I am trying to construct a tensor from other tensors (which requires a gradient). The new tensor should also be differentiable
So what I am trying to do is essentially:
import torch
x = torch.Tensor(1., requires_grad=True)
y = torch.Tensor(2., requires_grad=True)
z = torch.Tensor(3., requires_grad=True)
a = torch.Tensor([x*y, 1/(x*y), x/z])
print(a) # output: tensor([1., 1.])
So for x, y, z I can get a gradient separately but not for “a” although “a” is constructed of x, y, z.
I know about index_put
which seems to preserve the differentiability (at least in this example it shows a grad_fn):
target = torch.zeros([5,3])
indices = torch.LongTensor([[0,1], [1, 2], [2, 2], [3, 0], [4, 1]])
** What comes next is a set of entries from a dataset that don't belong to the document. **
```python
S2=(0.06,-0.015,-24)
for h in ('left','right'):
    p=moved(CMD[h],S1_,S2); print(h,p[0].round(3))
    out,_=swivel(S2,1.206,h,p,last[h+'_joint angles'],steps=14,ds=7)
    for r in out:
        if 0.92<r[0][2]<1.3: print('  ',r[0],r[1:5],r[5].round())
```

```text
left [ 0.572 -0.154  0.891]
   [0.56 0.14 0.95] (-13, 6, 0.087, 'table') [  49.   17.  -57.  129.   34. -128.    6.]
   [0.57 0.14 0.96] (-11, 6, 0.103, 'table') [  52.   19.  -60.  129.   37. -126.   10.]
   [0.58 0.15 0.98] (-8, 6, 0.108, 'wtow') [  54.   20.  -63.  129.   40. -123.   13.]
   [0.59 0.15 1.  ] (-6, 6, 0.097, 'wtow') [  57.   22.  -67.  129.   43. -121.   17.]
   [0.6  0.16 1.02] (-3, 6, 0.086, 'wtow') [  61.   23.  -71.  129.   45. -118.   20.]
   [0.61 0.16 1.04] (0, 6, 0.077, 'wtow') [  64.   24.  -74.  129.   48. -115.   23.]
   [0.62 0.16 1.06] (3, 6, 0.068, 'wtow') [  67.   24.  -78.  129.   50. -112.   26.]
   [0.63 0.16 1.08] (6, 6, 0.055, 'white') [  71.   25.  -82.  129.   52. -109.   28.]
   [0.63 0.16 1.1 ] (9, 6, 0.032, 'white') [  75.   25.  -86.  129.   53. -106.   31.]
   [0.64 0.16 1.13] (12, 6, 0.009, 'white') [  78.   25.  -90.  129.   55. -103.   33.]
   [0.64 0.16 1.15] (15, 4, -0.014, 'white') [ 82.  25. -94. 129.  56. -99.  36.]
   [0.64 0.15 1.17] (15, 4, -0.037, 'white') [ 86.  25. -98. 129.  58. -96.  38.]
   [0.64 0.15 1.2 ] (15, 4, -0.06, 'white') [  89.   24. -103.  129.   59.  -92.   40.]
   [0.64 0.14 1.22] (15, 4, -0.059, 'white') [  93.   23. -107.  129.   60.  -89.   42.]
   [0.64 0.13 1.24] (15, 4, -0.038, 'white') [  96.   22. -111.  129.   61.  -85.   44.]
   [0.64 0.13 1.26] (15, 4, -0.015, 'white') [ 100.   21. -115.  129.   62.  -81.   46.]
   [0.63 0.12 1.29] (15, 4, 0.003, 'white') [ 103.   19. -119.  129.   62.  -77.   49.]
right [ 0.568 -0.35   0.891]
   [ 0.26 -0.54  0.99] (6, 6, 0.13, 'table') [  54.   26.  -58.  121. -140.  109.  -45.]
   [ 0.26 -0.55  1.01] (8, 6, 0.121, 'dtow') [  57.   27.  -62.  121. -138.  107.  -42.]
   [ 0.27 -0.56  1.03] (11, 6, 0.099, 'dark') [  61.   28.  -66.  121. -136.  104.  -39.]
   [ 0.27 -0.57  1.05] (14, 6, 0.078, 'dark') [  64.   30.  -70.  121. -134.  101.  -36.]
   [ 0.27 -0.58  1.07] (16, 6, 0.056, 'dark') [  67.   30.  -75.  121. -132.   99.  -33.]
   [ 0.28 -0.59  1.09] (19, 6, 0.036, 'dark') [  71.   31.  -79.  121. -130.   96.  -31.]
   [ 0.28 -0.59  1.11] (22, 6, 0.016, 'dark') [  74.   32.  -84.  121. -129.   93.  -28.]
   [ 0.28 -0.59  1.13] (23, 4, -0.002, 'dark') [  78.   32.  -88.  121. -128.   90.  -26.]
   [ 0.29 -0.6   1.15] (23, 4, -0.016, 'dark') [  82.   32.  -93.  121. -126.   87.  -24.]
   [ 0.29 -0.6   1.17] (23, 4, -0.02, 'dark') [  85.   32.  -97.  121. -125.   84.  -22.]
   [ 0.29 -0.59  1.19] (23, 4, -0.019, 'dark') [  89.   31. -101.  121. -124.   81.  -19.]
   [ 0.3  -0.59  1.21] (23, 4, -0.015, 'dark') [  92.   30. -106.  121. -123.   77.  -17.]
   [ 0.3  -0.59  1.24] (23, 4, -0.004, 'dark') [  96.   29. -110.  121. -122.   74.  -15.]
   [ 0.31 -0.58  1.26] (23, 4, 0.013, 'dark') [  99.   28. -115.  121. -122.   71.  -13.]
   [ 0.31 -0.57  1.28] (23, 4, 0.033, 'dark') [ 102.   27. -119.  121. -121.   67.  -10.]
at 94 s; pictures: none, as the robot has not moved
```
value = torch.ones(indices.shape[0], requires_grad=True)
target.index_put_(tuple(indices.t()), value)
print(target)
'''
output:
tensor([[0., 1., 0.],
[0., 0., 1.],
[0., 0., 1.],
[1., 0., 0.],
[0., 1., 0.]], grad_fn=<IndexPutBackward>)
'''
However, for my use case and not just a toy example like above it would be tedious to construct the tensor with index_put
and matrix operations.
Is there a way to do this similar to my first example? Is there a function I just don’t know about? Or do I have to do it the long way?